Escola da praia da Almada |
Foi um choque para mim descobrir, há dez anos, o abandono em que se achava o litoral norte de São Paulo. Acompanhando meu marido, que é diretor do Instituto Geográfico e Geológico, eu entrara na mata, onde faziam levantamentos para fixação de divisas entre os Estados de São Paulo e Rio de Janeiro.
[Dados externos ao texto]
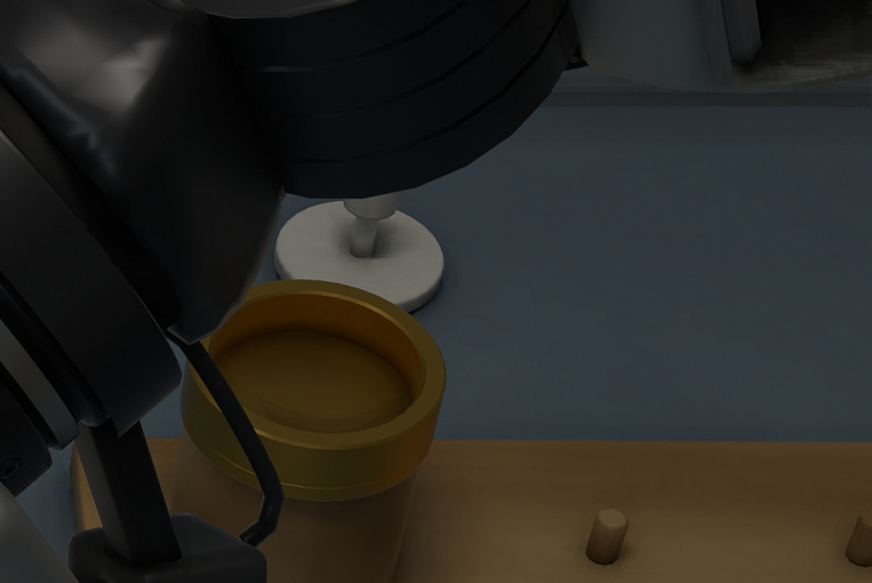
A montanha chegava quase à beira da praia, que se espichava sem fim. Nesse cenário belo e grandioso, a população vivia em regime de fome, morando em casebres de pau barrado, cobertos de sapé, com uma esteira à guisa de cama, um banco tosco, um fogão de três pedras sobre as quais se equilibrava a única panela (muitas vezes de lata). Era essa gente que havíamos apelidado de caiçaras. A verdade, porém, é que Ubatuba, o principal centro da zona, cuja população de hoje orça pelos 1.500, já fora mais importante que Santos. Seu nome, no idioma tupi, significa local onde há abundância de caniços próprios para flechas. Fundada em 1600, dentro em breve tornou-se centro exportador e importador não só para a zona do Vale do Paraíba como para o interior de Minas. Os produtos de exportação desciam a serra em lombo de burro e as pedras de cantaria, seda, sal, louças e outras importações subiam do mesmo modo. Ubatuba tinha sua própria frota de barcos que faziam cabotagem até o Rio da Prata ou Pernambuco, levando os produtos dos engenhos de açúcar, das serrarias e das olarias que ali abundavam. O ouro de Minas Gerais seguia de caravela para Lisboa. Diversos foram os flibusteiros ou traficantes franceses ou ingleses que ali resolveram estabelecer-se ou, naufragados na costa, acabavam ficando. Muitos dos atuais caiçaras ainda exibem nomes e traços fisionômicos que denotam esse legado racial, de mistura com sua herança índia, negra e portuguesa.